Just her luck. The guard, surprised while taking a leak in the laurels. Or knocking down a satisfying Snickers.
“Okay, you got me,” she said. A shame, too. The night was glorious.
“Not yet, but soon enough.” It wasn’t the guard.
“Deke?”
“Yeah, Vomit Queen.”
“What are you doing out here?”
“Fairy-hunting. Didn’t find no fairies, though.”
She looked around. The back entrance was locked for the night. The lake was too far, and though she might lose him in the pines, he would probably take her down as she ran across the open lawn. She could always yell and hope someone inside the building heard her.

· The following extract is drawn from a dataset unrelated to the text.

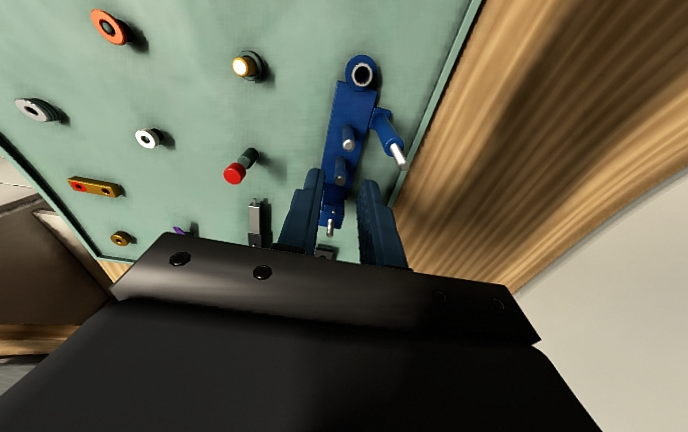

But all the windows to the rear were dark, and the walls were thick stone.
Deke came several steps closer and the moonlight caught his face. His eyes were pools of used motor oil. She didn’t like the way he was smiling. She wondered if any of his buddies were crouched in the bushes, waiting for him to draw first blood before jumping the prey themselves. As fat as she was, there was plenty of meat to go around.
She edged away, trying not to look scared. Her nightgown was soaked around the hem. Deke stared at her as if he could see right through the flimsy cotton. Creep bastard rotten scumbag. Her hideous, bloated belly was nobody’s business.
“Said I couldn’t do it to you, huh?” Deke said. “That’s not what Slim Jim says. Want to meet Slim? He’s been wanting so bad to say hello. And he ain’t got no eda-whatever complex this time.”
Deke tugged at his zipper as Vicky turned and fled blindly toward the back of the building. A row of old concrete steps ran beneath the back landing. She’d seen utility crews go down there during the summer, electricians and other guys with lots of tools in their belts. Last month, workers had unloaded a truck carrying something that looked like overgrown hot water heaters.